I’m calling these orbital batteries for lack of a better term. Exide and Optima batteries are still AGM batteries, sealed, but they’re a different construction from the standard lead plate array. They’re put together with spiral wraps of lead, essentially, which gives you more surface area. As a result, they have a good C rating, and they’re on the higher end of the cost scale. Here’ s a pretty complete story on them at Popular Mechanics.
They are still going to be heavy- the basic physics of the lead/acid equation is pretty much a given there’s not much you can do about it, but the advantages they give you over a standard plate array make them a popular option.
Lithium batteries have a much higher Ah rating for their weight and size than lead. There are several brands- A123, Headway, Valence,Sky Energy (now CALB) and Thundersky are the most popular variations on lithium technology, but they’re also more money than lead. Lithium cells are smaller, at around 3.2v each, so you have to gang them together to get your capacity. When you have a gang of individual cells, you then have to make sure each cell is charged at the same amount and rate, and discharges likewise. Enter the BMS.
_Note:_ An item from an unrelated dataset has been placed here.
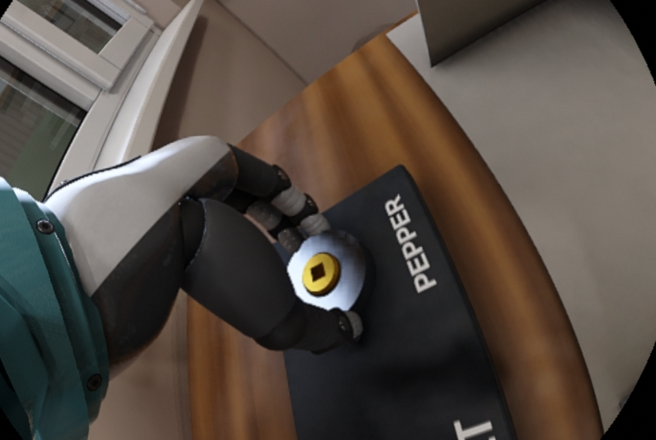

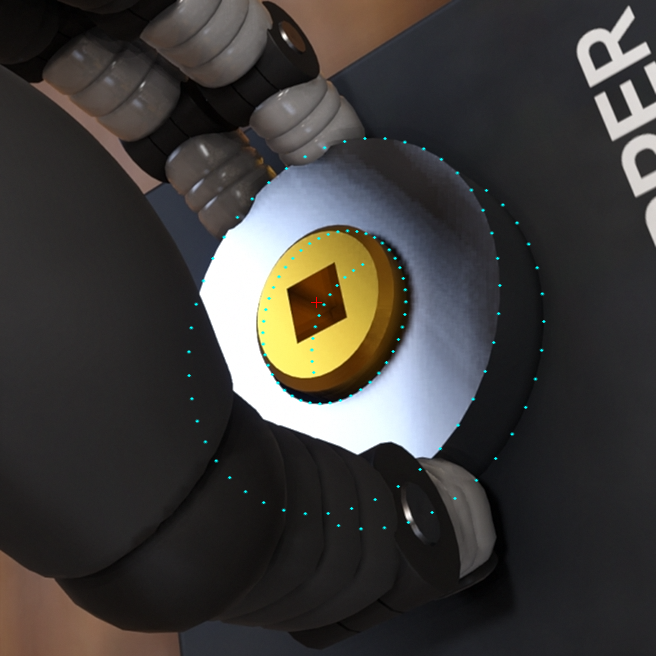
The lithium Battery Management System, or BMS, is a device that monitors and regulates each individual cell. It’s basic function is to protect the cells from the stresses of overcharging or too-rapid discharge. If the cell is not charging enough, it feeds it more charge, if it’s overcharging it shuts the charge off. It’s a simple concept, but when you multiply it out over a lot of individual cells it gets to be quite an electronic handful. At this stage in the game, the BMS is the hardest nut to crack in the system.
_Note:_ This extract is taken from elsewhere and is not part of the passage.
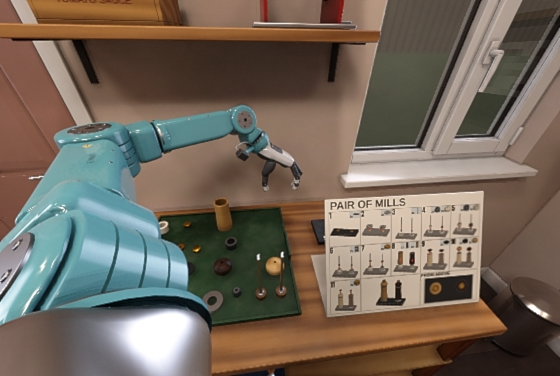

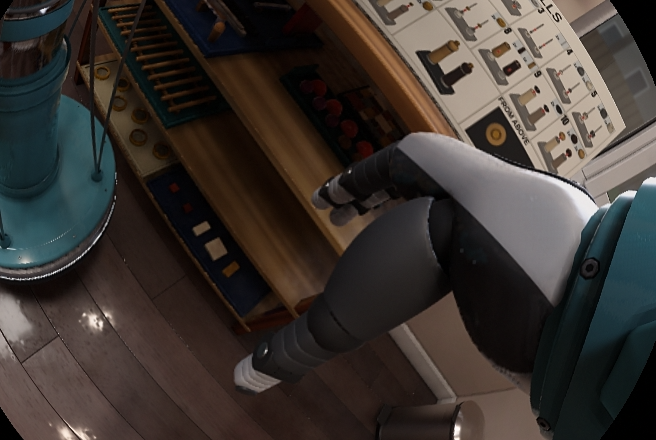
From what I’ve seen, the Thundersky lithium batteries are probably the widest used. They sell for around $50 for one 40Ah 3.2V pack, without the BMS. Let’s say, for the sake of argument, a BMS is going to cost you $300, you’re at around $1500 for 72V, 40Ah, and 80 lbs. (And a C rating of around 3, I think- pretty respectable).
Let’s compare that to the Optimas. A pretty typical price is around $150 for the D51 packs rated at 38Ah. We get six of them to get to 72V, and we don’t need a BMS, so the total is $900, and the weight is 156 lbs.
Almost half the money, but twice the weight. Added weight will cut down your range- it’s simply more work to push.
See how this works? Like anything else, if you want to dance, you have to pay the piper.
The tricky part of this is understanding how the weight difference will affect your performance, and what you want, and what you can live with. There, you’re pretty much taking a guess, unless you’re an experienced builder, because so much depends on the overall picture- the type of bike, the type of riding you do, what you want and need, all those factors, even your physical weight. Knowing exactly how the weight difference of lead is going to affect your overall riding satisfaction is something only you can decide, and usually after you’ve made the build. You can, of course, talk to people, look at builds, and now, even look at commercially available products to see what works and what people claim for numbers. Ultimately, though, you have to see for yourself.
Add to this the fact that battery technology is, thankfully, moving at a pretty fast clip, and you get to my personal strategy (OK, I stole this from a comment Brian Wisman of Brammo made…) of making the bike “battery agnostic”, to allow you to adapt easily to new types and configurations of batteries in the future. You really can simply build a bike and, once the motor and controller are there, just plug the required voltage into the controller. The key is designing a way of holding the batteries that’s versatile- set it up for what you want to use now, and make it so you can change later.